Autor de la fotografía: http://www.viktorhanacek.com/
La rueca de su abuela tenía un atractivo formidable para la pequeña Nieves. Cada vez que volvía del colegio se acercaba a saludar a su abuela Purificación, que acostumbraba a tejer o a hilar en su cuarto de costura.
En la casa de la familia siempre hubo un cuarto destinado a las labores.
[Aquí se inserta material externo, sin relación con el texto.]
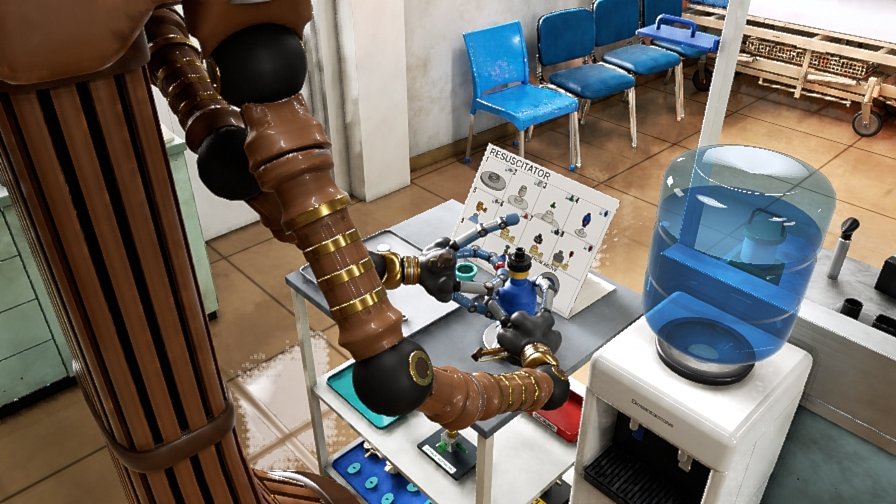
Era una habitación con una mesa grande, unos armarios repletos de telas, hilos y lanas, y una rueca. A Nieves le encantaba ver a su abuela accionar el mecanismo de esa máquina mágica que transformaba el pelo de las ovejas en hilos con los que tejía su colcha. Su eterna colcha, con la que deseaba honrar a su difunta mamá.
La abuela Purificación gustaba de reunir a las mujeres del pueblo en torno a la mesa para charlar de las cuestiones del día a día mientras confeccionaban cada una de ellas unas obras de arte. La ausencia de su hija Martina apagó esas reuniones, pero poco a poco el duelo interno se iba aliviando y daba paso a la sonrisa. En ese proceso de curación del alma tenía un papel fundamental su nieta. Qué niña tan especial, pensaba, tan fuerte y tan cariñosa.
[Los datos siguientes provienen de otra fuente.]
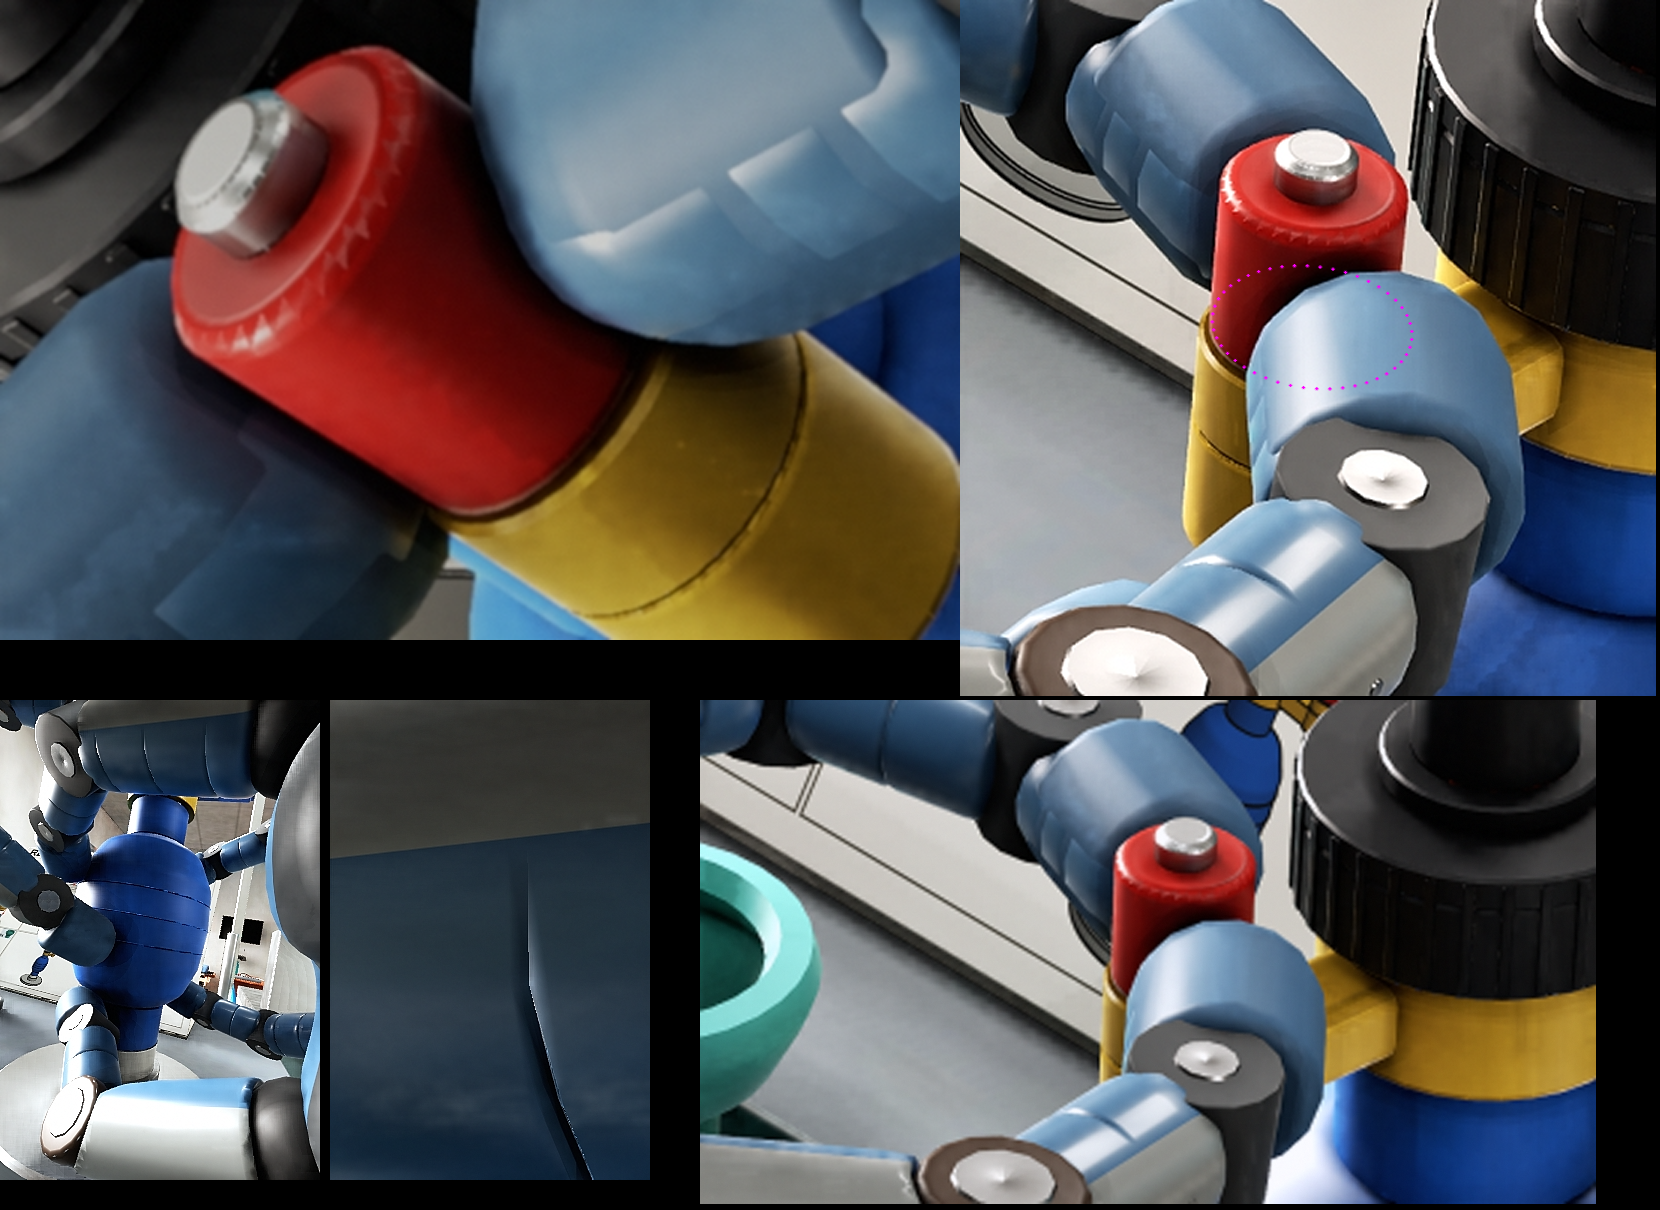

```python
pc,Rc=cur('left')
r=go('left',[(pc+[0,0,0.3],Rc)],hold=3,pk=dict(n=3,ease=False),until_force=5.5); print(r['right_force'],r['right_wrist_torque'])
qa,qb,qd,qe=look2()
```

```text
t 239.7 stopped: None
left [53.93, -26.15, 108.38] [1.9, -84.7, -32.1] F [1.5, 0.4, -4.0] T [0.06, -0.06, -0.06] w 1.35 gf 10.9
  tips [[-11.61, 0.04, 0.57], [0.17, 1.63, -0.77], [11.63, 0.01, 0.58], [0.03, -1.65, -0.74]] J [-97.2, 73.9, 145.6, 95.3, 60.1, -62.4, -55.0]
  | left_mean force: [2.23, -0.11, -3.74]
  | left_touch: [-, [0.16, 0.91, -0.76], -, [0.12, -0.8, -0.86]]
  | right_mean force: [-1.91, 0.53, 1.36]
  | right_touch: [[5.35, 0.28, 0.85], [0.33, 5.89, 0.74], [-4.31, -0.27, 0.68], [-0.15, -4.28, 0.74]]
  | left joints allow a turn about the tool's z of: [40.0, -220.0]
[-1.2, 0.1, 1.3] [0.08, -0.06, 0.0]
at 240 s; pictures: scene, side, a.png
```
Purificación siempre pensaba que Nieves sería una madre fantástica. Tenía todas las cualidades que una madre necesita para formar hogar. Era fuerte, cariñosa, constante… no se rendía jamás y siempre sabía cómo arrancar una sonrisa a los demás. El rostro de la niña cada vez se parecía más al de su fallecida hija, aunque se daba cuenta de que Nieves era única. Apenas era una niña y tenía una personalidad definida sobre la cual se atisbaba la adulta que sería en el futuro.
Mientras Purificación se perdía en sus pensamientos, Nieves se le acercó seductora y con una sonrisa le pidió que la enseñara a hilar. «A mi niña le irá bien en la vida», pensó, al tiempo que colocaba a su nieta en su regazo.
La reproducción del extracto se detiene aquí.